Note that 'script-src-elem' was not explicitly set, so 'script-src' is used as a fallback.

Trying to fetch() the source and add that, as the script itself doesn't load any new scripts:

Refused to connect to 'https://mkremins.github.io/blackout/bundle.js' because it violates the
following Content Security Policy directive: "connect-src 'self' blob: wss://THE.WEBSITE
https://THE.WEBSITE a.THE.WEBSITE".

So this is a pretty airtight CSP, and if there was a way to get around it from JS, browsers would fix the bug as soon as they found out.

Good news: chrome-extension:// bypasses CSP.
Bad news: Firefox doesn't use stable extension IDs, so the extension itself needs to inject the script (e.g. with a click action) instead of being able to use a bookmarklet.

Use heuristics when choosing which of several matches to use

We currently poemify a block of text by running several matchers over it in parallel, then randomly choosing one successful match to use from all the matches that succeeded. I suspect it’s possible to produce better results by using something other than a purely random draw when selecting which of several matches to use.

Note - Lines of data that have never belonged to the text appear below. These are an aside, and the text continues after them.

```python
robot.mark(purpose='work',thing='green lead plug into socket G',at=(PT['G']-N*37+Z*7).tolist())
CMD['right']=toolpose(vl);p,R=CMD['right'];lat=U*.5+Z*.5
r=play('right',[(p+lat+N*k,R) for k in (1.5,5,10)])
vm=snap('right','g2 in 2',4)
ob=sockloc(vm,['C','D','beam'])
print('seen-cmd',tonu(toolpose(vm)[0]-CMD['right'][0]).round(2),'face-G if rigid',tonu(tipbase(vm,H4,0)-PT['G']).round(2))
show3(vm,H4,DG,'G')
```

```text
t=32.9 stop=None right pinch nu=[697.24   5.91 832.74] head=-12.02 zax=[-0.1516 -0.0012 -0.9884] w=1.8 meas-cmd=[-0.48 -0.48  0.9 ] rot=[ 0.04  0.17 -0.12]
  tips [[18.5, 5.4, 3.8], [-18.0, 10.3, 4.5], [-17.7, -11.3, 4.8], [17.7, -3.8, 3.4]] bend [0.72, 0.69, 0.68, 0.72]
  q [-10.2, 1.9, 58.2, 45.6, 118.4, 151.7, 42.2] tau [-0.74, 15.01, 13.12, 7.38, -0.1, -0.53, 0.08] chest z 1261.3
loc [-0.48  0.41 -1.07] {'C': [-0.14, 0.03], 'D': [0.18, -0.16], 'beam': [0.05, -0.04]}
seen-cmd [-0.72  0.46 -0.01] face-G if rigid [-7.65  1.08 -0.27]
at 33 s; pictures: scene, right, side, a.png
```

Some hypothesized heuristics that might produce better results:

  • Prefer longer matches (i.e. matches containing more words) over shorter matches.
  • Prefer matches containing fewer pronouns.
  • Prefer matches containing fewer repeated words.
  • Parallelism: prefer matches that are similar to previously selected matches in grammatical structure and/or word choice. (This one in particular might do a lot to make entire pages of generated poetry feel more coherent, because it would encourage repetition of a few key words and/or sentence structures throughout the page.)

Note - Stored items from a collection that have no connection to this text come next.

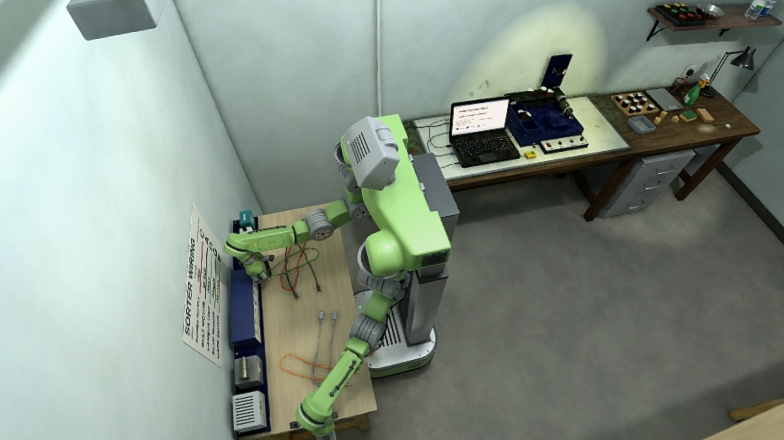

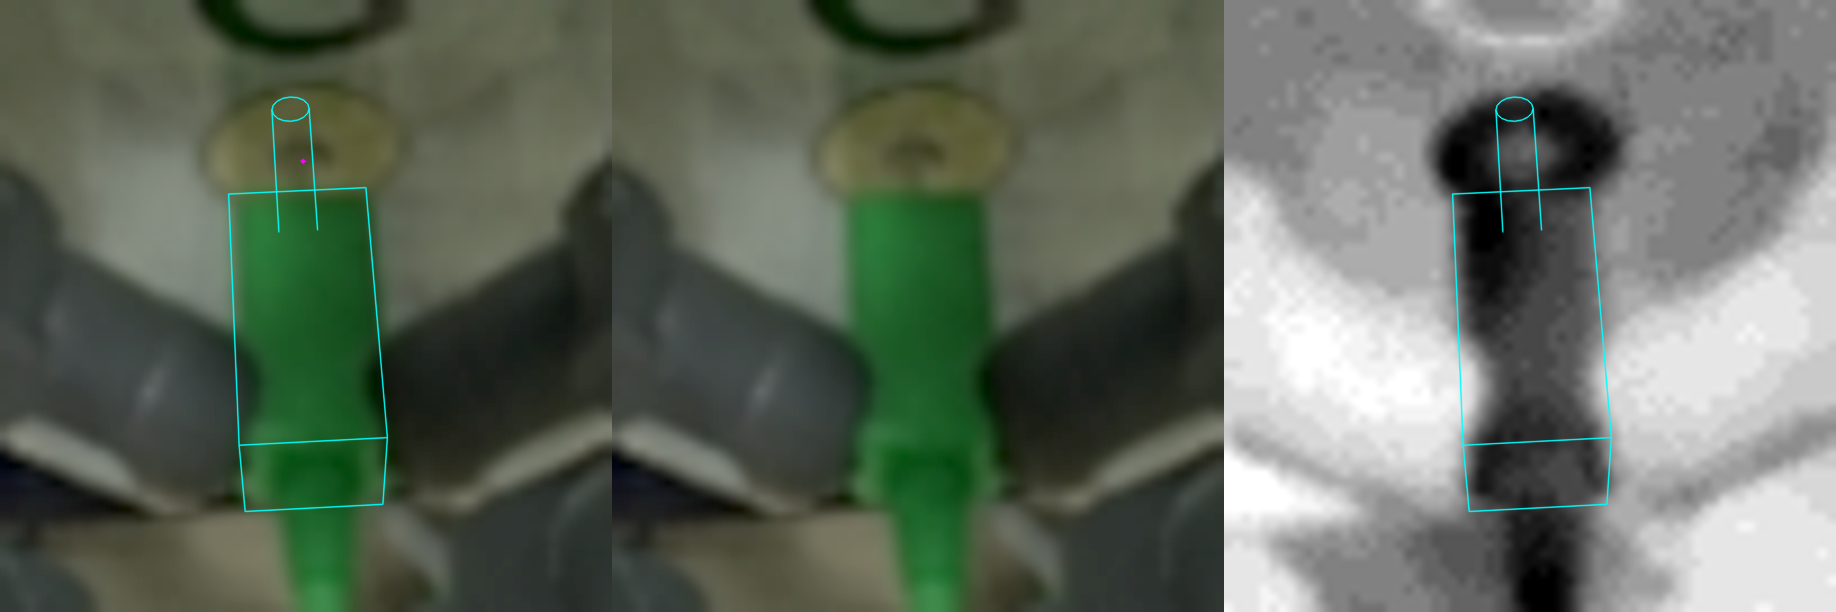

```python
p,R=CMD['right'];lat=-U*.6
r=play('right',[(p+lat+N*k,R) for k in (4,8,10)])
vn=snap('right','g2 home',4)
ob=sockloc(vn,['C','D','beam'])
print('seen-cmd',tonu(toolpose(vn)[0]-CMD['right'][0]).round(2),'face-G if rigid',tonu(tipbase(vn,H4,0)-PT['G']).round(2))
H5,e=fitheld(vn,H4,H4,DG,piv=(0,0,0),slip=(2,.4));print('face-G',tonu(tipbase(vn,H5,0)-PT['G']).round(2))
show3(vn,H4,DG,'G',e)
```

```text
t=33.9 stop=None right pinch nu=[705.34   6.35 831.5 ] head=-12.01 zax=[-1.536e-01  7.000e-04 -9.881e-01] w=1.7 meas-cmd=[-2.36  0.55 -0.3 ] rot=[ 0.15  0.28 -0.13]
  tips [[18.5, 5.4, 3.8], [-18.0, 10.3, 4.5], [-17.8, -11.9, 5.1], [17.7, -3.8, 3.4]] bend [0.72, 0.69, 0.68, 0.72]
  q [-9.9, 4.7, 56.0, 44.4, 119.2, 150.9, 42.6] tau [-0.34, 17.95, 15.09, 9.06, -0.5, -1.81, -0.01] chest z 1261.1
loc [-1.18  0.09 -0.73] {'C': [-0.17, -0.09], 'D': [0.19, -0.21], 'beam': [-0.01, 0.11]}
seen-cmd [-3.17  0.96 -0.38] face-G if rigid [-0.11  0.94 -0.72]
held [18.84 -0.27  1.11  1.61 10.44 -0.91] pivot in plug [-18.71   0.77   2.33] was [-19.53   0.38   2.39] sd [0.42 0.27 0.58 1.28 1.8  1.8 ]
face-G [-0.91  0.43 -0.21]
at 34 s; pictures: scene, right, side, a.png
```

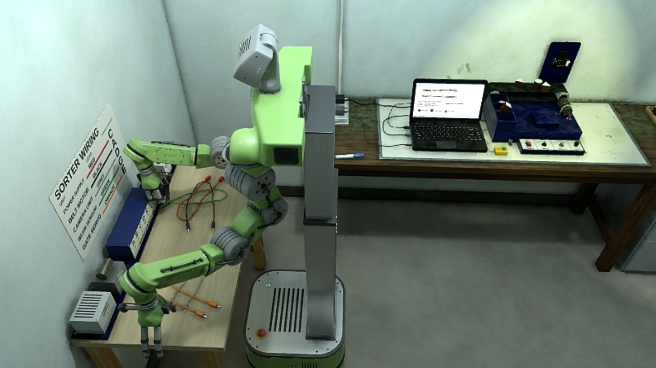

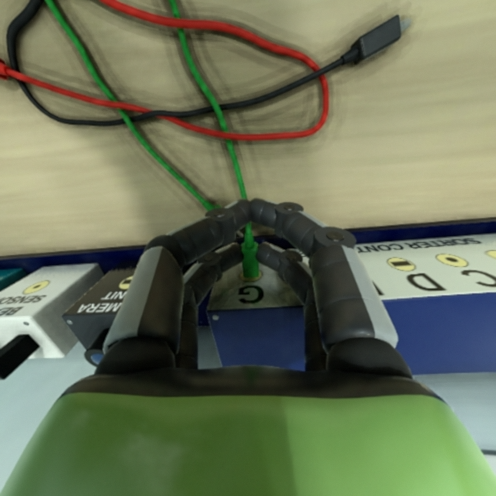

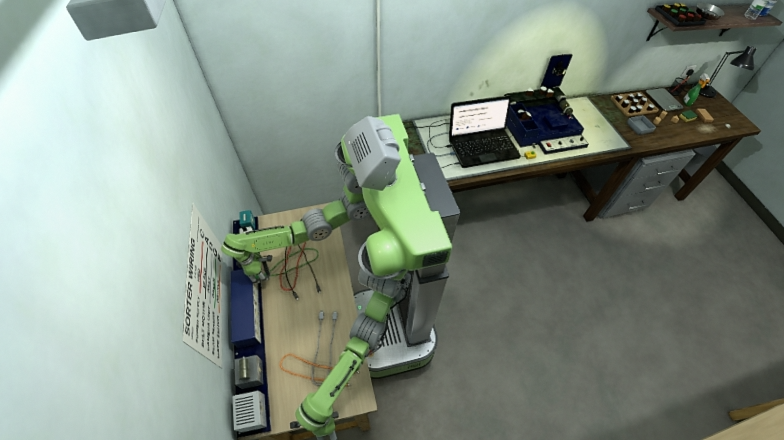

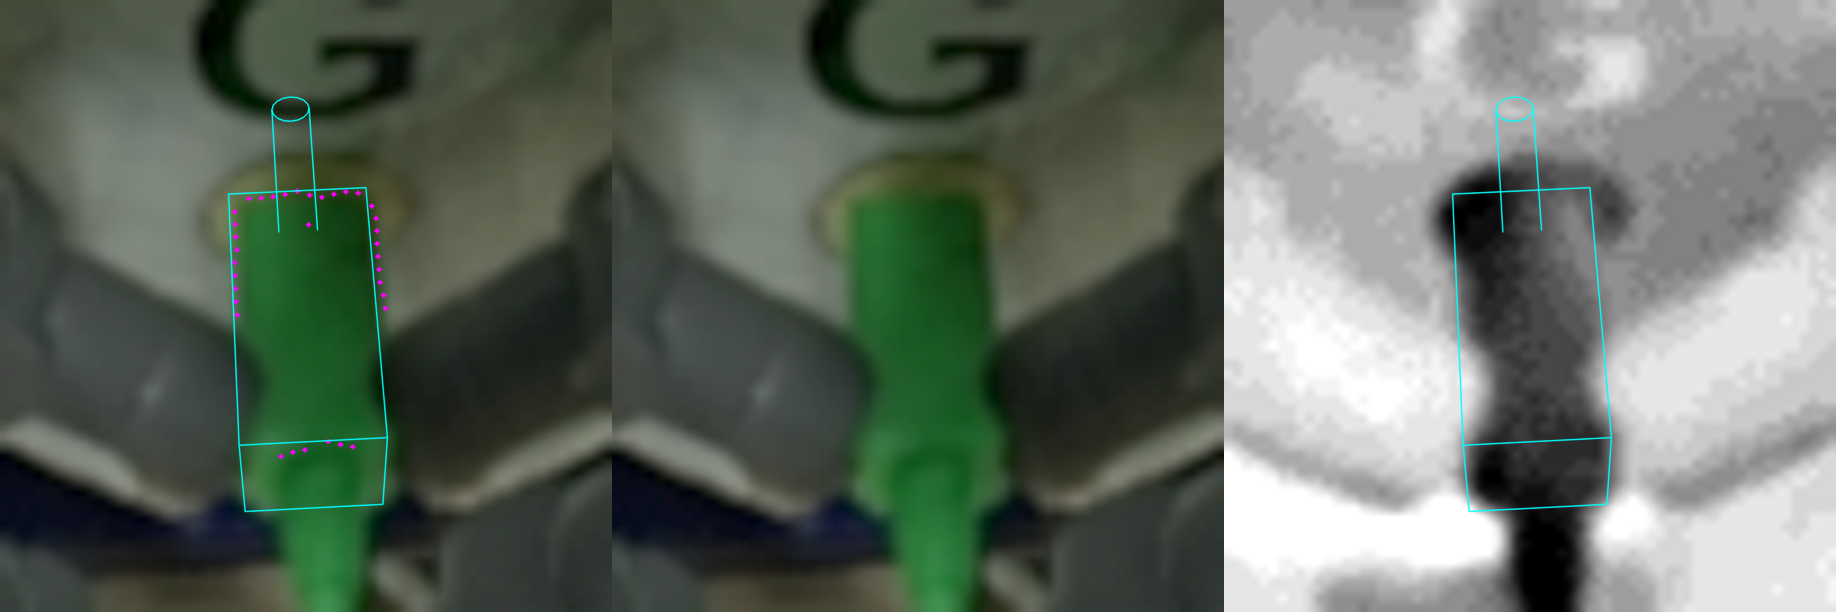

Maybe we could assign each match a score based on these (or similar) heuristics; sort the list of successful matches by score; and then perform a semi-random selection that’s biased towards the front of the sorted list using something like biased-rand-nth.

Preserve inline-level formatting when rewriting text

When rewriting a block of text into a chunk of poetry, we currently disregard inline-level formatting (such as italics and bolded text) entirely. Human-generated blackout poetry, on the other hand, often makes use of formatting in the underlying text to interesting aesthetic effect.

Perhaps we could take steps to preserve inline-level text formatting in the generated poetry by keeping track of where inline-level HTML tags (such as <em> and <strong>) open and close in the source text, then reinserting these tags in the proper places when writing out the poemified HTML.